You are a terrible influence, Guinevere informed her, managing a trace of haughtiness that was all she had to give before she slumped under the weight of crushing futility.

The humble room’s peeling walls felt as though they were closing in, the blazing hearth too bright.

Oskar wasn’t hers and would never be hers.

Not only because she had to marry someone else, but also because of what was inside her.

Oskar was a good man, and every moment that Guinevere stayed with him was another moment he could perish in the uncontrollable wrath of wildfire, or at the hands of the mercenaries who wanted her and the trunk. She had been too incredibly selfish—too shamefully scared—to let him go.

That had to end today.

She had no right to be angry at him for lying to her.

He’d made her his responsibility, but that didn’t mean she was any less of a nuisance.

He’d be better off turning around and heading for Boroftkrah, like he’d originally planned—like he’d promised his mother—and dallying with all the old friends and night doves he encountered along the way without having to worry about a useless, na?ve girl who was hiding a horrible secret from him despite everything he’d already done for her.

It was past time for Guinevere to take matters into her own hands and do what was best for him.

For them both. Because every moment that she stayed with Oskar was another moment wherein it became more and more difficult for her not to imagine staying forever.

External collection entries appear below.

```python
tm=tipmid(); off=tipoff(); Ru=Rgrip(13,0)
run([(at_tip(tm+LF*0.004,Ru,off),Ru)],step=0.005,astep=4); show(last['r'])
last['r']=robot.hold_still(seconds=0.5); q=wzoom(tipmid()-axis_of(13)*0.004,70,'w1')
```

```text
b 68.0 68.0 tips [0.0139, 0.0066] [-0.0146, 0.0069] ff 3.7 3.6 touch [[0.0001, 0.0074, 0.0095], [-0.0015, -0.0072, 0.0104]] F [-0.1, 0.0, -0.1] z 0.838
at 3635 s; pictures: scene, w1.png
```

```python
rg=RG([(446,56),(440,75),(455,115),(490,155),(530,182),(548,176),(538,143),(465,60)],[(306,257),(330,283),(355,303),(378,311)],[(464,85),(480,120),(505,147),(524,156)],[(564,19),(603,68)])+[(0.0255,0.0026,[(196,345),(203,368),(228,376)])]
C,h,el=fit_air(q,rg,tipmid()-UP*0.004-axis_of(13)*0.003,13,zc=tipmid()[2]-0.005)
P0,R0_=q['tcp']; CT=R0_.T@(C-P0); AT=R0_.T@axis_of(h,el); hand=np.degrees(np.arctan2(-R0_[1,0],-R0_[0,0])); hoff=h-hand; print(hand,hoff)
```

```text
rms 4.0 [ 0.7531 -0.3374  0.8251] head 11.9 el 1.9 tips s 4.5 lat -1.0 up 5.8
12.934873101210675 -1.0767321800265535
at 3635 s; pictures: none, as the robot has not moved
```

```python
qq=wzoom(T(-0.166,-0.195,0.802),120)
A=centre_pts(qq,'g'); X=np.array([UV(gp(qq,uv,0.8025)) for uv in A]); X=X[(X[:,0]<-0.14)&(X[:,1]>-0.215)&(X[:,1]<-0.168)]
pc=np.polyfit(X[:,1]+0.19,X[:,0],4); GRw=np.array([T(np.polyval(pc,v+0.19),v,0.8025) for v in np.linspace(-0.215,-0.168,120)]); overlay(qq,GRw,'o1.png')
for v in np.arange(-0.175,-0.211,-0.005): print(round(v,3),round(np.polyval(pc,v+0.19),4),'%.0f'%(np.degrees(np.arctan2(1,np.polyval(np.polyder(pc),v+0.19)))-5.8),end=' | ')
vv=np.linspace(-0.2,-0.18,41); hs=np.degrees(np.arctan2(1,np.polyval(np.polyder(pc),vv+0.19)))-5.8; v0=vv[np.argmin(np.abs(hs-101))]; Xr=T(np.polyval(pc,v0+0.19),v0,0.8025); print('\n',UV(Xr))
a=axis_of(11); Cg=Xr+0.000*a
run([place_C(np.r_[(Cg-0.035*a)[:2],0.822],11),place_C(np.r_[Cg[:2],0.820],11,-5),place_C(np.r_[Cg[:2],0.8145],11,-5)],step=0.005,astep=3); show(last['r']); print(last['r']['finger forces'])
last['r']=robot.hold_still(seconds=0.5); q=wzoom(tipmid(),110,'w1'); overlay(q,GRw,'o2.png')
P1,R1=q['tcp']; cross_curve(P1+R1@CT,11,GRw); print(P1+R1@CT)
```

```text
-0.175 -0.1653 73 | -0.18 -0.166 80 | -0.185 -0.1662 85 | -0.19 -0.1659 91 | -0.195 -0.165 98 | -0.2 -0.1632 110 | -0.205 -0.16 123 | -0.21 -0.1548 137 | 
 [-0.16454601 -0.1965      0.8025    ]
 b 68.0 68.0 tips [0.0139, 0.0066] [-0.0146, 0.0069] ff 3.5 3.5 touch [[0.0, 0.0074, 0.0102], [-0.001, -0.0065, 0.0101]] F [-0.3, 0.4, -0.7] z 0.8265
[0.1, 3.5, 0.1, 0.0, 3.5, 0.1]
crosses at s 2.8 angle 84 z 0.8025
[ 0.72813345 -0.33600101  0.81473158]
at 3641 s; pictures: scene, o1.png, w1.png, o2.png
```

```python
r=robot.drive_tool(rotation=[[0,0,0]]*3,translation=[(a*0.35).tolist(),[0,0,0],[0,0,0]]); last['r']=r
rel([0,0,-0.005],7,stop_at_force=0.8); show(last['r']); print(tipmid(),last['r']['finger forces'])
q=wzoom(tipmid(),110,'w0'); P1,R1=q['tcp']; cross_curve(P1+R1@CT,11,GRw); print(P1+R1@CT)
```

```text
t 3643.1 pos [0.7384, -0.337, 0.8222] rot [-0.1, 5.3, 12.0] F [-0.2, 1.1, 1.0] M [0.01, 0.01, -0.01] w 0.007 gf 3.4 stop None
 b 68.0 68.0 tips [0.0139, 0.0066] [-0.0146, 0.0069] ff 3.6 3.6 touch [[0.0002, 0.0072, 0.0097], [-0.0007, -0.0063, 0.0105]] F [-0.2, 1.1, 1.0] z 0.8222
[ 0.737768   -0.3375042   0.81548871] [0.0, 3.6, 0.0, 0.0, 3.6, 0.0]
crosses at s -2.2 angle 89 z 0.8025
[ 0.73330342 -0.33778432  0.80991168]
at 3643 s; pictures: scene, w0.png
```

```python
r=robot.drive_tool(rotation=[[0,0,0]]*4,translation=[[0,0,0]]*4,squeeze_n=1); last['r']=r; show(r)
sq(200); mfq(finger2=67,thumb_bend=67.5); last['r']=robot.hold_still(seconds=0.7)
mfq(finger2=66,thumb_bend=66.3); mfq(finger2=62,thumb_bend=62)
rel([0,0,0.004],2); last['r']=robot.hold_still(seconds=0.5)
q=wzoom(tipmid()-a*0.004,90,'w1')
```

The innkeeper had proudly announced that, although the Song and Supper was an older establishment, they still provided little complementary luxuries such as enough writing materials to pen and post one letter (“ with our inn’s seal!

”). Guinevere rummaged through the desk drawers, and soon enough she was scribbling a note to Oskar.

Her tutors would have despaired at the inelegance of her hurried strokes, but what mattered to her was that she meant every word that she jotted down from the stream of scattered thoughts racing wildly through her mind.

Dearest Oskar,

I’m afraid that I haven’t been very honest with you. Although, is it really lying if you don’t reveal what wasn’t asked in the first place? That’s where the term “lying by omission” comes from, I suppose…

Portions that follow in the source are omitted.